Ein Zweites: Man läuft in diesem Beruf Gefahr, sich im Organisatorischen zu verlieren. Man funktioniert irgendwie. Was tun? Ich eröffne meinen Arbeitstag mit der Laudes in der Kirche und schließe mit dem Abendgebet. Nach der Fortbildung habe ich meine Bürowand umdekoriert. Früher hing die Uhr zentral über allem. Jetzt hängt das Kreuz darüber: Die Hoffnungsbotschaft im Tod Jesu Christi steht über allem, nicht die Termine. Ich habe gelernt: Ein freundliches „Nein“ ist keine Niederlage und auch kein Abbruch gegenüber dem Sendungsauftrag, den ich lebe. Apropos leben: Jetzt gibt es wieder mehr bewusste Zeit mit der Familie. Unsere heiligen Tage sind Eishockey-Heimspiele.

 

Das hört sich vielversprechend an. Rückenwind durch Fortbildungen wie diese?

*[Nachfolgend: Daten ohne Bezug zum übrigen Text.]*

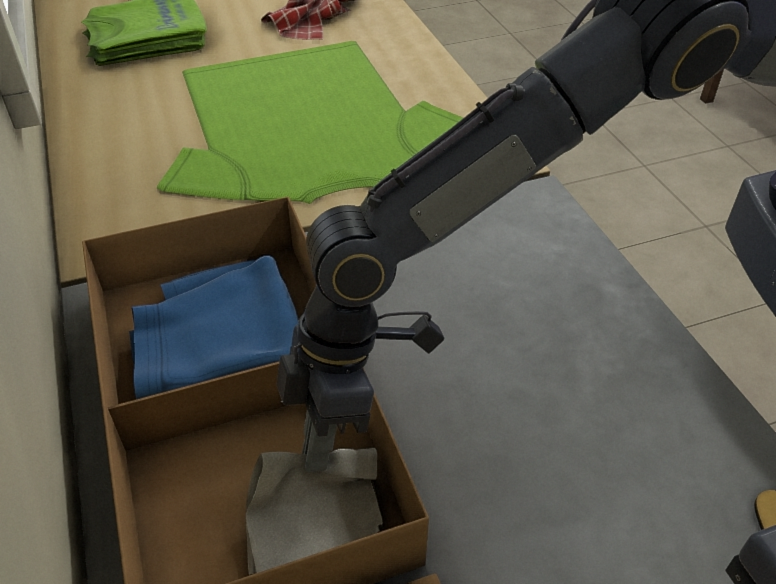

Angela Reinders  Wenn es gut läuft, helfen Fortbildungen in der Tat, die eigene Widerstandskraft zu stärken. Zugleich können wir mit unseren Seminaren nur Entscheidungen anbahnen. Beispiel Arbeitszeit: Als Seelsorger kann ich sie frei gestalten und muss zugleich aber klar abstecken, was nicht geht. Beispiel Resonanz: Ich fühle mich als Seelsorger dort am besten, wo ich Rückmeldungen auf meine Arbeit bekomme. In Fortbildungen findet der kollegiale Austausch statt, für den sonst nicht immer Zeit ist. Auch als Fortbildnerin muss ich meine Grenzen kennen. Die heißen hier: Ich kann nicht den ganzen Menschen ändern. Aber ich kann wie bei einem Mosaik Akzente setzen, die ein neues Bild ergeben. Und darüber hoffe ich auch, einen wertvollen Impuls für die Entwicklung unserer Kirche zu geben.

 

Das Gespräch führte Thomas Hohenschue.